Reflecting the diversity of the prokaryotic viruses, the characteristics of the POGs also widely differ. For instance, the size range spans 2 orders of magnitude, from a minimum of 3 proteins from 3 distinct viruses up to 673 proteins from 378 viruses (Fig. 2). However, most of the POGs are small, with a median size of 5 proteins from 5 viruses. The POGs specific to archaeal viruses comprise 60% of the 149 POGs represented in archaeal viruses (mostly genes with uncharacterized functions) and display an identical median size. The other 40%, namely, those shared with bacteriophages, display a median size of 59 proteins in 61 viruses and encompass virion components such as tail and capsid proteins, virulence-related proteins, and typical mobile elements, such as HNH endonucleases. The paralogy level within the POGs is uniformly low, with 95% containing no paralogs, and fewer than 1% contain multiple paralogs. However, a small number of POGs are (relatively) paralog rich, such as a POG that consists of HNH endonucleases that are present in multiple copies per genome in a third of its member viruses, up to a maximum of 8 copies in Salmonella phage PVP-SE1 and 8 and 7 copies of phytanoyl-coenzyme A (CoA)-dioxygenases in two cyanophages, Prochlorococcus phage P-SSM2 and Synechococcus phage S-SSM7, respectively (30). In these properties, the updated POGs are similar to the previous set (24), although a slight increase in genome coverage with the POGs was observed, as expected due to increases in the depth (number of genomes) and breadth (widely diverse viruses) of genomic sampling.

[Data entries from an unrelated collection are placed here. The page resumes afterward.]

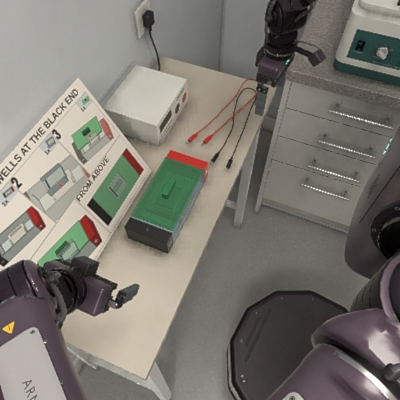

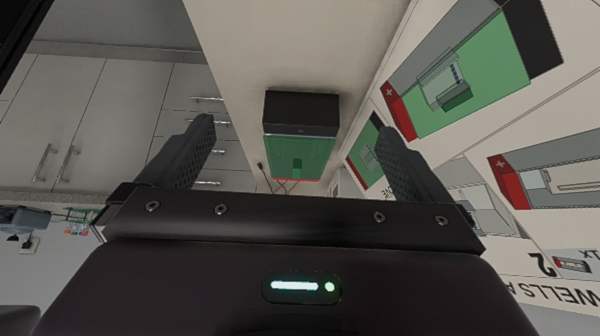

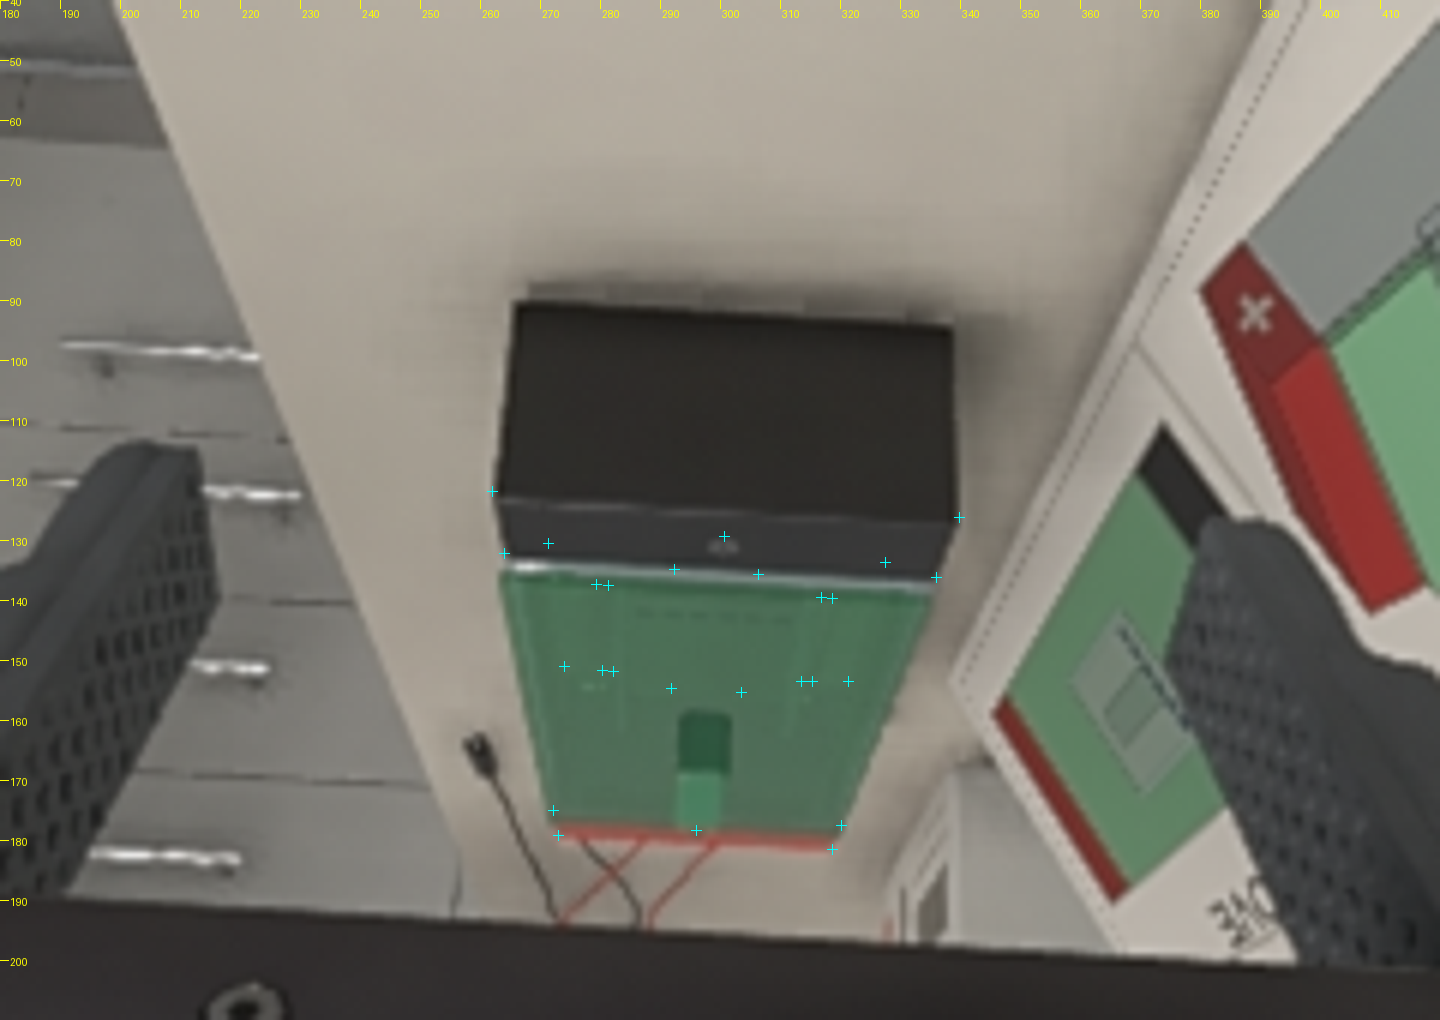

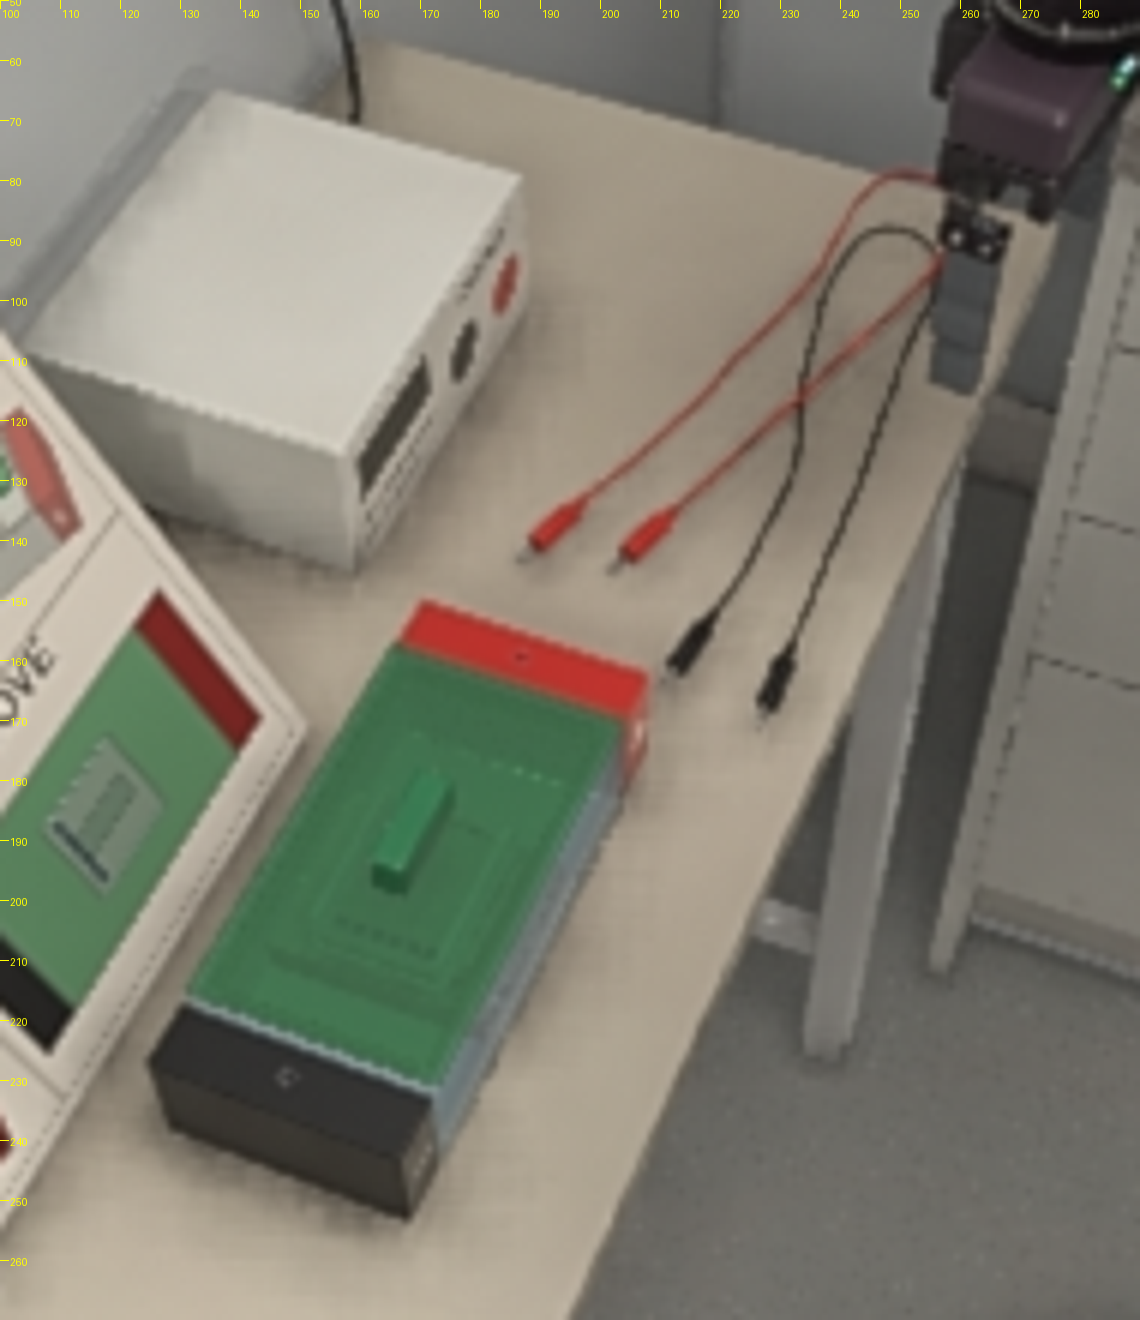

Despite the increased density of genomic sampling, no POG was found in more than 37% of the 1,027 virus genomes (Fig. 3). This is in contrast to the conserved gene families of the bacterial and archaeal orthologous clusters, where several proteins are found to be nearly universally present in 100% of all cellular organisms, and in general overall levels of coverage are ~75 to 90% (for instance, 88% of archaeal COGs are found in 41 archaeal genomes) (28, 29). Furthermore, the gene frequency plot for prokaryotes shows a tripartite distribution, with a conserved core found in nearly all organisms under study, a smaller and nearly log-linearly growing shell of genes conserved in a varied number of organisms, and a numerically dominant cloud of genes that are present in only a small number of genomes (31). In the COGs shared between bacteria and archaea, the core consists mostly of the protein components of the translation apparatus, whereas within each prokaryotic domain the core incorporates additional genes, such as those encoding components of the transcription and replication machineries. Conversely, although prokaryotic viruses have a large number of gene families shared among a relatively small number of organisms, they conspicuously lack any semblance of a universal core or even much of a shell, with only 8 genes shared by ≥25% of the 1,027 virus genomes (Fig. 3). The lack of POGs shared among many diverse virus groups suggests that evolution of viruses is substantially distinct from the evolution of their cellular hosts. More specifically, evolution of both cellular life forms and viruses combines tree-like (vertical, from ancestor-to-descendant) and network-like (gene exchange) components (32). Although tree-like evolution might dominate for tight groups of viruses, such as T4-like phages (33), among more distant viruses the network component dominates, with no single underlying tree being detectable (15, 34).
The network of evolutionary relationships between prokaryotic virus genomes.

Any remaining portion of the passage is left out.